[at] bro Ricky,
Baiklah jika telah memahami, bahwa ketika dalam memahami sebuah tradisi, maka teruslah mengkaji pengertian yg berdasarkan kaidah dan falsafah yang dicanangkan tradisi tersebut.
Misalnya ketika anda melihat seseorang menulis teks demikian "kucing bisa terbang", maka anda tidak perlu merasa itu tidak benar dan menyimpulkan sendiri. Karena yang namanya berusaha mememahami sebuah skriptur yang bukan dari tradisi kita, maka metodologi pembelajarannya adalah mempertanyakan bagaimana dalam menjelaskan kalimat tersebut menurut konteks sang penulis, bukan menyatakan bahwa ah itu tidak relevan, tidak masuk akal.

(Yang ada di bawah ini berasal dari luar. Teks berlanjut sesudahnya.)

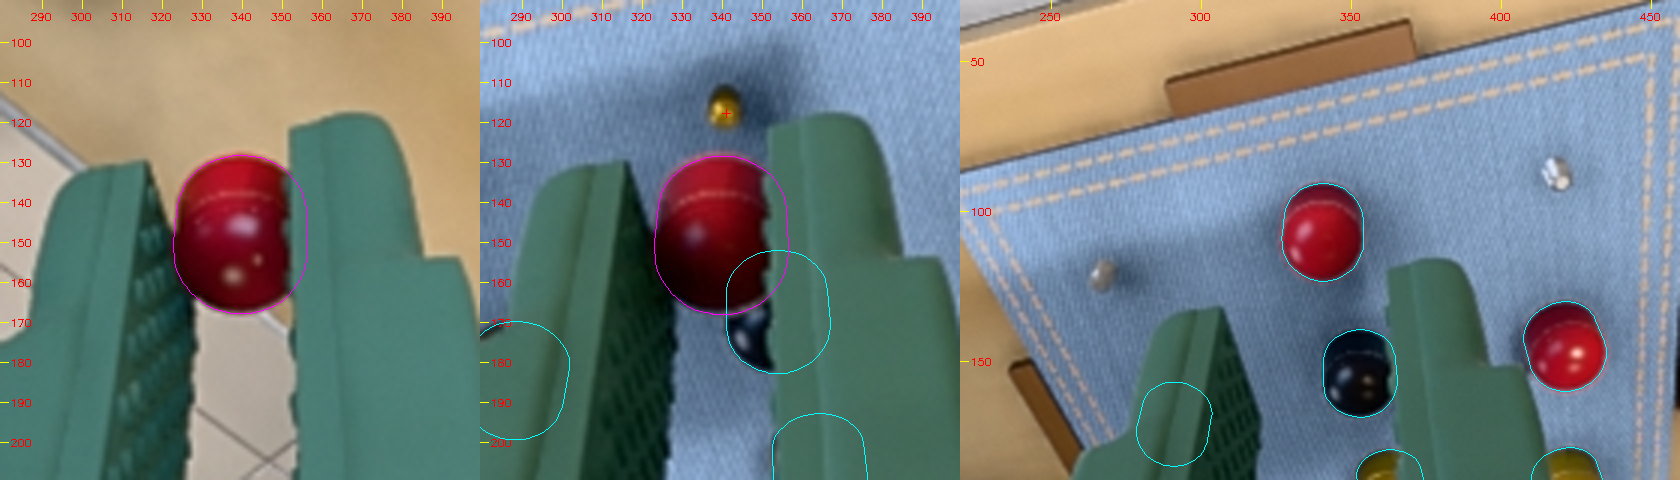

Intinya, bagaimana kita memahami dari konteks hermeneutika, dan bagaimana karakteristik hermeneutika yg dibangun oleh tradisi mahayana, tentu berbeda lagi dgn theravada.
Teori interpretasi juga bermacam2, bisa dari aspek historis, metafisik, spiritual.
Jadi yang anda tanyakan tentang "kejanggalan" ikrar Amitabha dari aspek mana? Apakah anda men set up dulu bahwa teori yg berangkat dari Theravada sudah benar dan final, sehingga timbul pertanyaan bahwa teori yg muncul dlm ikrat Amitabha ini jadi janggal. Cara demikian ya tentu saja akan kembali pada sikap judgement yang tanpa perlu judgement dalam diri anda sendiri.
Memang benar kita sama2 sepakat bahwa ajaran Buddha adalah sama, tetapi tentu juga sepakat bahwa pada masa tertentu terjadi perbedaan interpretasi dan kehilangan jejak keakuratan historis.
Ok, silakan lanjutkan, mungkin yg dipost bro Seniya cukup memberikan satu pemahaman baru.